Nguyen Quang H
Glaucoma Service, Division of Ophthalmology, Scripps Clinic, La Jolla, California, USA.
Curr Opin Ophthalmol. 2009 Mar;20(2):122-5. doi: 10.1097/ICU.0b013e32831da828.
Glaucoma drainage implants have an increasing role in the surgical management of glaucoma. Traditionally, trabeculectomy is usually recommended to patients as the initial surgery of choice and glaucoma drainage implant is reserved for patients with high risk of failure for filtering surgery. There is a lack of consensus among glaucoma surgeons regarding the use of tube shunts or trabeculectomy.

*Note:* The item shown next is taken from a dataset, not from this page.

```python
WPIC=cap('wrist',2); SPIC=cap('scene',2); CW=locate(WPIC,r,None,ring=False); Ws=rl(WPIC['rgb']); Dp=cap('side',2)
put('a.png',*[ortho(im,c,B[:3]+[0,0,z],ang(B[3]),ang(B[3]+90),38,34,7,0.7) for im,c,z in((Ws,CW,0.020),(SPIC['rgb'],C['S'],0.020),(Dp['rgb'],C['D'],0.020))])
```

The role of glaucoma drainage implants has historically been limited to refractory glaucoma. Peer review publications in recent years suggest that glaucoma drainage implants may have similar efficacy as well as safety profile compared to trabeculectomy with antimetabolites. The tube versus trabeculectomy demonstrated similar intraocular pressure reduction at 1 year of follow-up. Because glaucoma drainage implant is usually offered at the refractory stage, the limited success rate of glaucoma drainage implant in terms of intraocular pressure lowering effect compared to trabeculectomy has been in the mindset of many glaucoma surgeons. If glaucoma drainage implant was offered as the initial procedure, the success rate may be different in terms of intraocular pressure control.
Glaucoma drainage implants should have expanding role in the surgical treatment of glaucoma.
青光眼引流植入物在青光眼手术治疗中的作用日益增加。传统上,小梁切除术通常被推荐为患者的首选初始手术,而青光眼引流植入物则用于滤过手术失败风险高的患者。青光眼外科医生在使用引流管分流术或小梁切除术方面缺乏共识。
青光眼引流植入物的作用历来局限于难治性青光眼。近年来的同行评审出版物表明,与使用抗代谢药物的小梁切除术相比,青光眼引流植入物可能具有相似的疗效和安全性。在随访1年时,引流管与小梁切除术降低眼压的效果相似。由于青光眼引流植入物通常在难治阶段使用,与小梁切除术相比,其在降低眼压效果方面的成功率有限,这已成为许多青光眼外科医生的固有观念。如果将青光眼引流植入物作为初始手术,在眼压控制方面的成功率可能会有所不同。
青光眼引流植入物在青光眼手术治疗中的作用应不断扩大。